Elizabeth's father wants her to marry someone she loves and respects, with whom she will be happy.

No guarantees whatsoever this person materialises. And if he doesn’t, Lizzie is totally screwed thanks to her fathers own ineptitude.

Darcy saves Mr Bennett’s ass as much as anyone else’s.

WobblyArse · 17/05/2019 10:42

That would be fair enough professor. Not shallow at all.

OP posts:
AngeloMysterioso · 17/05/2019 10:51

She doesn’t agree to marry him until she’s realised that he’s an extremely caring brother, a kind and generous employer to his staff, a loyal friend (if a bit misguided at times) and a very benevolent man. He paid off someone he absolutely hated to save the humiliation of the woman he loved and her family after she’d already rejected him. What’s not to like?

marvik · 17/05/2019 10:54

From Chapter 57

' “Lizzy,” said her father, “I have given him my consent. He is the kind of man, indeed, to whom I should never dare refuse anything, which he condescended to ask. I now give it to you, if you are resolved on having him. But let me advise you to think better of it. I know your disposition, Lizzy.
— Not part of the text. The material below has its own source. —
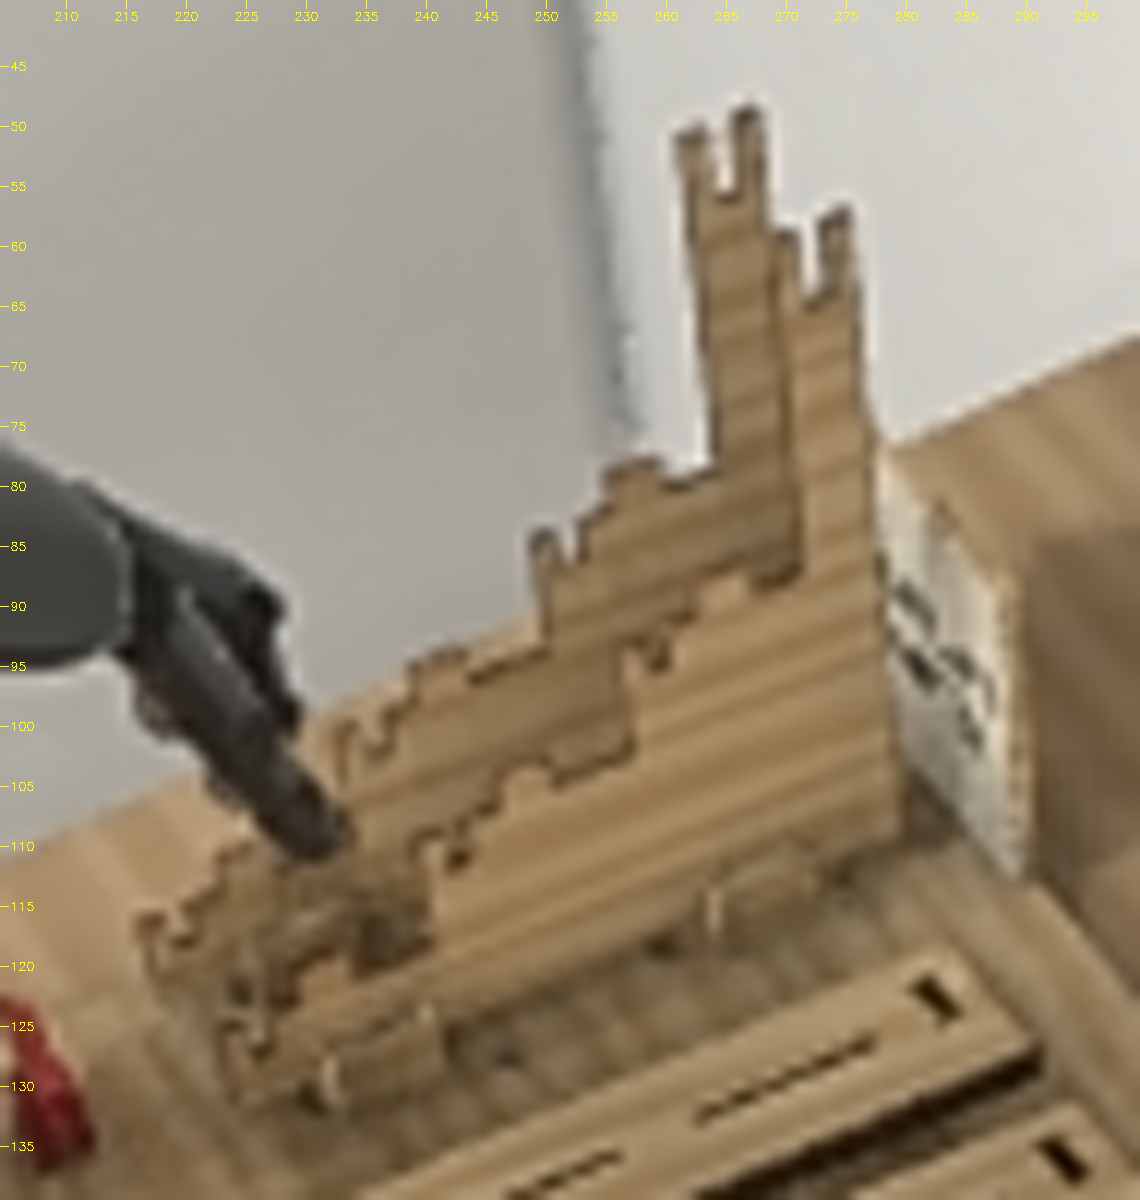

I know that you could be neither happy nor respectable, unless you truly esteemed your husband; unless you looked up to him as a superior. Your lively talents would place you in the greatest danger in an unequal marriage. You could scarcely escape discredit and misery. My child, let me not have the grief of seeing you unable to respect your partner in life. You know not what you are about.”

Elizabeth, still more affected, was earnest and solemn in her reply; and at length, by repeated assurances that Mr. Darcy was really the object of her choice, by explaining the gradual change which her estimation of him had undergone, relating her absolute certainty that his affection was not the work of a day, but had stood the test of many months' suspense, and enumerating with energy all his good qualities, she did conquer her father's incredulity, and reconcile him to the match.'

It's a romantic novel and we don't follow them into married life. But I think we are meant to understand that Elizabeth has had a chance to think again about Darcy after her first refusal of him - and has a better estimation of his true character.